“Yes, my home is pretty, and I’m very fond of the river, where we go fishing, but I’m often very unhappy. I should have liked to bring my books with me, but I came away in a hurry, you know. But I can tell you almost everything there is in my books, I’ve read them so many times, and that will amuse you. And I can tell you something about Geography too,—that’s about the world we live in,—very useful and interesting. Did you ever hear about Columbus?”

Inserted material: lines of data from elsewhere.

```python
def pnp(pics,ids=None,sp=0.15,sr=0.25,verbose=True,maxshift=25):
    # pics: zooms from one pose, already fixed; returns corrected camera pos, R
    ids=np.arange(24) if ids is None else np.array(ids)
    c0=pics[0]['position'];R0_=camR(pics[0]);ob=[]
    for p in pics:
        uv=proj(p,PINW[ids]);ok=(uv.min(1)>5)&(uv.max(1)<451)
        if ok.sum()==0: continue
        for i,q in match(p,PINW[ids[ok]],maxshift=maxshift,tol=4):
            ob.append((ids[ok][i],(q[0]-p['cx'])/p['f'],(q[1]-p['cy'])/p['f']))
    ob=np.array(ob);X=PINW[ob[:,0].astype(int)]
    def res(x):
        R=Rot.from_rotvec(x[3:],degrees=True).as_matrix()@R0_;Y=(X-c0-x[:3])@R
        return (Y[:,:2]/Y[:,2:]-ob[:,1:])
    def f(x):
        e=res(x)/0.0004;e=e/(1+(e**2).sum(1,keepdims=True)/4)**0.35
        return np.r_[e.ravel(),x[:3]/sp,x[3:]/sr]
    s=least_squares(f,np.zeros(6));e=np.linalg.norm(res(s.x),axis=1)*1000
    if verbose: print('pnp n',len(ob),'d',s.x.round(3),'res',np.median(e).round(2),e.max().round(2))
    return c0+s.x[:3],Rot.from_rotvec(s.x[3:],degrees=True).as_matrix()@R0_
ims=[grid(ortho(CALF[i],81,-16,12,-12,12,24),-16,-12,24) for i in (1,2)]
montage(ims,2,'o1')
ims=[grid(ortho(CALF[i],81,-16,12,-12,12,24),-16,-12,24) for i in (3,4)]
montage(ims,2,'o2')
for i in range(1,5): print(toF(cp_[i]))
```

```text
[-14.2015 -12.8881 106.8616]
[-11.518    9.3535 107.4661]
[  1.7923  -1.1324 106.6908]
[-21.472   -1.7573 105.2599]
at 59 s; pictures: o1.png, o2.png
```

Maggie’s eyes had begun to sparkle and her cheeks to flush,—she was really beginning to instruct the gypsies, and gaining great influence over them. The gypsies themselves were not without amazement at this talk, though their attention was divided by the contents of Maggie’s pocket, which the friend at her right hand had by this time emptied without attracting her notice.
“Is that where you live, my little lady?” said the old woman, at the mention of Columbus.
“Oh, no!” said Maggie, with some pity; “Columbus was a very wonderful man, who found out half the world, and they put chains on him and treated him very badly, you know; it’s in my Catechism of Geography, but perhaps it’s rather too long to tell before tea—I want my tea so.”
The last words burst from Maggie, in spite of herself, with a sudden drop from patronizing instruction to simple peevishness.
“Why, she’s hungry, poor little lady,” said the younger woman. “Give her some o’ the cold victual. You’ve been walking a good way, I’ll be bound, my dear. Where’s your home?”
“It’s Dorlcote Mill, a good way off,” said Maggie. “My father is Mr Tulliver, but we mustn’t let him know where I am, else he’ll fetch me home again. Where does the queen of the gypsies live?”
“What! do you want to go to her, my little lady?” said the younger woman. The tall girl meanwhile was constantly staring at Maggie and grinning. Her manners were certainly not agreeable.
“No,” said Maggie, “I’m only thinking that if she isn’t a very good queen you might be glad when she died, and you could choose another. If I was a queen, I’d be a very good queen, and kind to everybody.”